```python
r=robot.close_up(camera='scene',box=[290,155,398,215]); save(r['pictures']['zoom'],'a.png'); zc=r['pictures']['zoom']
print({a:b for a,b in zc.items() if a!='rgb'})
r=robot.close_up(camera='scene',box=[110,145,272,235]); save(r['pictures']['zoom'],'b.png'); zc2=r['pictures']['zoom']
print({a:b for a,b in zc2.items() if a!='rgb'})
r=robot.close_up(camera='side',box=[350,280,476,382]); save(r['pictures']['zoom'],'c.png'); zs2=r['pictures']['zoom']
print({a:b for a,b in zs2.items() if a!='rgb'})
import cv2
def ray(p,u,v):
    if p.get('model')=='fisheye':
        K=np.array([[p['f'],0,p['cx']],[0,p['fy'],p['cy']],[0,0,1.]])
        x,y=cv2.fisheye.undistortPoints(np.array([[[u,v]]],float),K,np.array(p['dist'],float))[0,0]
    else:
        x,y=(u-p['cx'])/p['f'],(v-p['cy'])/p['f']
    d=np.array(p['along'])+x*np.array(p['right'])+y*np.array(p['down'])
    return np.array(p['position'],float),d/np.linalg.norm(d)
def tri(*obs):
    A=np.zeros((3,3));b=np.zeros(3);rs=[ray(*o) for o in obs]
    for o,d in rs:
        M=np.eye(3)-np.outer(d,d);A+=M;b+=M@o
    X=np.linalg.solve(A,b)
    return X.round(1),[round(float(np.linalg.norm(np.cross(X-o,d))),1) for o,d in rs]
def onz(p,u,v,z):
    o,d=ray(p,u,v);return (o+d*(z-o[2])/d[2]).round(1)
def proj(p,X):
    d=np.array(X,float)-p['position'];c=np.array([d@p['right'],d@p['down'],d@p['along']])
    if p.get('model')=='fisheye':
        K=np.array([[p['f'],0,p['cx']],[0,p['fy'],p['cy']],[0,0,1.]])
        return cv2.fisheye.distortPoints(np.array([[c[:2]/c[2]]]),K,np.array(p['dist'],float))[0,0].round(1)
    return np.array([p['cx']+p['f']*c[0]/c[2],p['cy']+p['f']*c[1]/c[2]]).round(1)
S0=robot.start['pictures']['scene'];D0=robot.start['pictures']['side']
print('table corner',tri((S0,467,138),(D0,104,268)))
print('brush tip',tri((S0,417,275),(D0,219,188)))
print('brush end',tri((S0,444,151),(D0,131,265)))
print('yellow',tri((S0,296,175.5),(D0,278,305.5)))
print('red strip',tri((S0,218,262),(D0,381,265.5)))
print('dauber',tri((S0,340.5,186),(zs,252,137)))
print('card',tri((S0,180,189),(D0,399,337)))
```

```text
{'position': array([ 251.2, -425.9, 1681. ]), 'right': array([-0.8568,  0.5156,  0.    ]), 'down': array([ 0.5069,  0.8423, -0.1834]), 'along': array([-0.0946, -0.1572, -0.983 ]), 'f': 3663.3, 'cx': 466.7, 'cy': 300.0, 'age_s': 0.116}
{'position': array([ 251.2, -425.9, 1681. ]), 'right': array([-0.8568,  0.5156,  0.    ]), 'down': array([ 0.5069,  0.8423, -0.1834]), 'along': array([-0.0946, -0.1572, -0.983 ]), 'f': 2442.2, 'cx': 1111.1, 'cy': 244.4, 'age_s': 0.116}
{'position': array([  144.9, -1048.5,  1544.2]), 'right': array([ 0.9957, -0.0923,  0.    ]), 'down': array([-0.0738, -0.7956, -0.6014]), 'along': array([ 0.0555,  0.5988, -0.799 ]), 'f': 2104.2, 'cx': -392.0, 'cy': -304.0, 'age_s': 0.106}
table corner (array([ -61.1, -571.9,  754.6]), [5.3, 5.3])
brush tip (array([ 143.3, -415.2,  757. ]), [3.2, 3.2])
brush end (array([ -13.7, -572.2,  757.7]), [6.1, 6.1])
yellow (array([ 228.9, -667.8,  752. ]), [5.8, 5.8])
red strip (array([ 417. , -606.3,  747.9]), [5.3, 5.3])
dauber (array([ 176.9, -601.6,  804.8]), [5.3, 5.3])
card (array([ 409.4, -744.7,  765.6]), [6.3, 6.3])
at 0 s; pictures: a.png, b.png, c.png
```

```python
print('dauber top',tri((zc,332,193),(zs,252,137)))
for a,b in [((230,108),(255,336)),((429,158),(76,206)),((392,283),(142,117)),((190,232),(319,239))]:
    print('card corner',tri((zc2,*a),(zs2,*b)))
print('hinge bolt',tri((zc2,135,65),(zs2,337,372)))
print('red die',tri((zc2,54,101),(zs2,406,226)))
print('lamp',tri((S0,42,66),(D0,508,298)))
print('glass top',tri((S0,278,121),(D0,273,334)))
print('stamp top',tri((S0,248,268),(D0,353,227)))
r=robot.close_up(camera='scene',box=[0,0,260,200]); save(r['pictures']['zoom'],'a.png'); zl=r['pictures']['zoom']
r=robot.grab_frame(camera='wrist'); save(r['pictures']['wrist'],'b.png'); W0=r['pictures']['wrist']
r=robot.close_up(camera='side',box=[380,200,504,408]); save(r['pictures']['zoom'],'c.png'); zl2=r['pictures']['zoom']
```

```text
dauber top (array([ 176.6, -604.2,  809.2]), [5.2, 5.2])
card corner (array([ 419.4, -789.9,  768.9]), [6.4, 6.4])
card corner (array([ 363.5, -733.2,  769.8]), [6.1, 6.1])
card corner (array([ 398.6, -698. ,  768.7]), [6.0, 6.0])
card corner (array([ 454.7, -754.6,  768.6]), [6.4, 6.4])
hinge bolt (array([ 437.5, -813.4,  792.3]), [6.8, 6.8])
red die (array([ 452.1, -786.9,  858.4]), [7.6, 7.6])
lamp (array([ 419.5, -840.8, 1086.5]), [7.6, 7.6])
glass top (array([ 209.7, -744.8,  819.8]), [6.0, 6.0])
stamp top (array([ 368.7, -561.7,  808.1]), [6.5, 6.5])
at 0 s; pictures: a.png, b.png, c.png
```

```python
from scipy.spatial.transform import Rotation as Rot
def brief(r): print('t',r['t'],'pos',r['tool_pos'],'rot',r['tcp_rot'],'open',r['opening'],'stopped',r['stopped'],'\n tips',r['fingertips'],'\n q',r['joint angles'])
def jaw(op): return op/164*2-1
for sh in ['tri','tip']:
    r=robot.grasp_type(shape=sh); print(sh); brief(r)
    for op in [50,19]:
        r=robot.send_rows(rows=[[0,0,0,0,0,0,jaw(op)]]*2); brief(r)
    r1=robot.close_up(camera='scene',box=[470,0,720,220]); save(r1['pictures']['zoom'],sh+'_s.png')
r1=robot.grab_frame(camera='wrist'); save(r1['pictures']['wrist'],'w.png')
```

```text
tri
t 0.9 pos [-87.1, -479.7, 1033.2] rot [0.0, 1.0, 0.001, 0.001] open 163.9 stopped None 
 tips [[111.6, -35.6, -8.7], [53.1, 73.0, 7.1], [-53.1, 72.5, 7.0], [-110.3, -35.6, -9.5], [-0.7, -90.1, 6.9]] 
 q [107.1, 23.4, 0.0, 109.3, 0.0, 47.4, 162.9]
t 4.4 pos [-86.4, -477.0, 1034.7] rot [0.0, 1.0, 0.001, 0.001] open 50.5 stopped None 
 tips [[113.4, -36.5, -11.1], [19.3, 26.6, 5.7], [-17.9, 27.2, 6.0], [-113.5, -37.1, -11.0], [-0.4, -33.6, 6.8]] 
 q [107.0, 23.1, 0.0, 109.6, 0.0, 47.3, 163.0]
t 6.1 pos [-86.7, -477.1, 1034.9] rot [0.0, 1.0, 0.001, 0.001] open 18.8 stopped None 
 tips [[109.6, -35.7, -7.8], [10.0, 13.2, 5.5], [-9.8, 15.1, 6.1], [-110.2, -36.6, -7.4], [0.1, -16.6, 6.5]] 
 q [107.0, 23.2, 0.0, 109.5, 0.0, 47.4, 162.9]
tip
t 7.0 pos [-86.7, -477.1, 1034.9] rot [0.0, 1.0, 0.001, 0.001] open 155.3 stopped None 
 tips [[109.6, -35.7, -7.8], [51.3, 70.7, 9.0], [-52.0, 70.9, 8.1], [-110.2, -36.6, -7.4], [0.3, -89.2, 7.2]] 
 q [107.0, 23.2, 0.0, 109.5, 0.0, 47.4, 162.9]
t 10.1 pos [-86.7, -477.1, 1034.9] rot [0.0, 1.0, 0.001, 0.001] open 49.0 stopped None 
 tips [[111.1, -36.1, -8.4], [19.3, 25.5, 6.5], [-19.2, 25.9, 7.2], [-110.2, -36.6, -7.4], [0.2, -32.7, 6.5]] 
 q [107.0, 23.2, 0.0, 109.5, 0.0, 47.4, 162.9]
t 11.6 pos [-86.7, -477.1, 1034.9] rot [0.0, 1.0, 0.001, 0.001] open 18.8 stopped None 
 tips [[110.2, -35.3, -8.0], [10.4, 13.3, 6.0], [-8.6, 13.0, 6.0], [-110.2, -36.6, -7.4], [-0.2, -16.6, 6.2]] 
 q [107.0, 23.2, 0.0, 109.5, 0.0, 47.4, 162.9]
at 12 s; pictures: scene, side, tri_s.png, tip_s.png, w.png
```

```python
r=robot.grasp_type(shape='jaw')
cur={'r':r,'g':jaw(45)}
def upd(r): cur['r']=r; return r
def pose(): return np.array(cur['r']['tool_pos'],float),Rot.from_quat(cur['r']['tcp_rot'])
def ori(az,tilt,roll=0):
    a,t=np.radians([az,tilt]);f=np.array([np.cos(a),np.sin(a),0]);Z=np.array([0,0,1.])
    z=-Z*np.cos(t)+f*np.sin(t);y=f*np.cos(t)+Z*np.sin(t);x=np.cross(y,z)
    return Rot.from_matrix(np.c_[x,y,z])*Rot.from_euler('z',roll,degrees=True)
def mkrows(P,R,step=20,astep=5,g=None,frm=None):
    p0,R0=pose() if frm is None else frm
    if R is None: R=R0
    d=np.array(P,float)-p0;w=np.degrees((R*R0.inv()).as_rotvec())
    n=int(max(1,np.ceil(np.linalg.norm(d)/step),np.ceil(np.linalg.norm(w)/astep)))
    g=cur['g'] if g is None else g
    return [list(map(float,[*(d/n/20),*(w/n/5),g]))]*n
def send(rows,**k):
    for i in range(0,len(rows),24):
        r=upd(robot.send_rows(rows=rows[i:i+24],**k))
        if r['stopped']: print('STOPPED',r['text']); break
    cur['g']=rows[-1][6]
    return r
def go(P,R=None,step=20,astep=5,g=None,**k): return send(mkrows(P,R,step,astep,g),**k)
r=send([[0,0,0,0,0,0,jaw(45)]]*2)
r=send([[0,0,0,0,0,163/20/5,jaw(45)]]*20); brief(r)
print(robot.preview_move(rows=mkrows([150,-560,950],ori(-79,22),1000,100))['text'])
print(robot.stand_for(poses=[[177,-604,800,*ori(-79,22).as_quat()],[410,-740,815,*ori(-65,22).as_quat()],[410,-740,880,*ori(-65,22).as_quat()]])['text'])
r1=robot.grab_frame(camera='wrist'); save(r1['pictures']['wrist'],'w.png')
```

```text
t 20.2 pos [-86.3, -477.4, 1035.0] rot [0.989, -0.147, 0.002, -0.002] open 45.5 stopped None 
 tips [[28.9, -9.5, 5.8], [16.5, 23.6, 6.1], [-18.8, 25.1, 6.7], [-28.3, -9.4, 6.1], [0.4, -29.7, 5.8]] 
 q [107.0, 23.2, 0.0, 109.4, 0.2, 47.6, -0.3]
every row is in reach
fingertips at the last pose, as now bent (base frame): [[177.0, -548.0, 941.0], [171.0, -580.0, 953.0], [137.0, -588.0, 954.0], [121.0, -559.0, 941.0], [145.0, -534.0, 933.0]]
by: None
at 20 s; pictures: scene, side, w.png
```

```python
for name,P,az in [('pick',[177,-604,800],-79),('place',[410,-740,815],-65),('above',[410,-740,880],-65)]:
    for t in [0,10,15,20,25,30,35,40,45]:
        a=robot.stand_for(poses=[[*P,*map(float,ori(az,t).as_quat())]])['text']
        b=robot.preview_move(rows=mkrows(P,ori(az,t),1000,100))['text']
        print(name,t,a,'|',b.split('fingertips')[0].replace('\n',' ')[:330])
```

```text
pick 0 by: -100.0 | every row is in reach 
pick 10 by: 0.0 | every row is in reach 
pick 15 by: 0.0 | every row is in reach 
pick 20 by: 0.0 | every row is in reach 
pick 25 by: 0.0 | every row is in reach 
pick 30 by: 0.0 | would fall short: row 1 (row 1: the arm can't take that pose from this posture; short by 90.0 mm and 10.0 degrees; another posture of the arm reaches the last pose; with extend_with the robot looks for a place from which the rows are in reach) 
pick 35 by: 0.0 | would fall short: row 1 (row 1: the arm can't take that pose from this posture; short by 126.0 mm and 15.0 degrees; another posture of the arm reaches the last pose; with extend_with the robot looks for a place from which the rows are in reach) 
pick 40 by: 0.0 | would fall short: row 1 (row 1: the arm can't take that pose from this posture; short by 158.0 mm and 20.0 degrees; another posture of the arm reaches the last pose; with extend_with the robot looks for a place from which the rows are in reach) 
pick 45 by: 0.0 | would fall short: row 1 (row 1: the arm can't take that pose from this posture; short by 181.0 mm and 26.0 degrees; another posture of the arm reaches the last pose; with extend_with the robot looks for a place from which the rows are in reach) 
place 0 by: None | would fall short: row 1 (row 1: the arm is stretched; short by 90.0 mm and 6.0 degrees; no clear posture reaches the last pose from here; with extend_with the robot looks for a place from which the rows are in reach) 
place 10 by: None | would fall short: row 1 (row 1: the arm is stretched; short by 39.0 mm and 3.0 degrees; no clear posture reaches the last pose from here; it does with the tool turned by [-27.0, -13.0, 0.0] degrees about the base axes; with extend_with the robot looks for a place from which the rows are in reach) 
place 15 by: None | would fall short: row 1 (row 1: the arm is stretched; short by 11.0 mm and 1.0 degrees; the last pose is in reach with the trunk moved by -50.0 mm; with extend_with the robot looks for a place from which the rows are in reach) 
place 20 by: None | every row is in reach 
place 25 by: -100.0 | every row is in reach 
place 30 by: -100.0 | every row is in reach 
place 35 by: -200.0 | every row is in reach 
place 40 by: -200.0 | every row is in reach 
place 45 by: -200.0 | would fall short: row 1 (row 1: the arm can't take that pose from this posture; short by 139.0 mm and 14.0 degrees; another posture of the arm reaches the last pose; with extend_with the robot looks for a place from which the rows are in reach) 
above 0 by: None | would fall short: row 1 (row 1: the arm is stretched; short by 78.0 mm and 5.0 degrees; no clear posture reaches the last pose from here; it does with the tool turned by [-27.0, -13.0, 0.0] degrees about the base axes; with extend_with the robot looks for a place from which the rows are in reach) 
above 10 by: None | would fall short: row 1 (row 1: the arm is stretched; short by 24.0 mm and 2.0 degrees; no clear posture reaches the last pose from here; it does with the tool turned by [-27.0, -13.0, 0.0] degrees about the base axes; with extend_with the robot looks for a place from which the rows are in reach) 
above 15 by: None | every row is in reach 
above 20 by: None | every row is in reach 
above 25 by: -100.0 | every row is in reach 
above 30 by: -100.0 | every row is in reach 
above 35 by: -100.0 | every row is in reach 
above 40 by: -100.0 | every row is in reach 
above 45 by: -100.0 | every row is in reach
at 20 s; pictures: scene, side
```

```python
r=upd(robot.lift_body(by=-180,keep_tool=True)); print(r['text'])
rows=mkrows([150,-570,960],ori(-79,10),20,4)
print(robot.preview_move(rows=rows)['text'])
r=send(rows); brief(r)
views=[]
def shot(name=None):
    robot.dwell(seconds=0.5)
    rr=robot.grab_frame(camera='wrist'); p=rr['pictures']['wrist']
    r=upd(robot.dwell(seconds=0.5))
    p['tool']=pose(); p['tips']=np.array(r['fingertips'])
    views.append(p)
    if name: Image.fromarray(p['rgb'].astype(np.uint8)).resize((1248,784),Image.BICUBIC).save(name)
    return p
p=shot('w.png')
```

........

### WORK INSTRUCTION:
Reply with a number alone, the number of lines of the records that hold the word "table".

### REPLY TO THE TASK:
2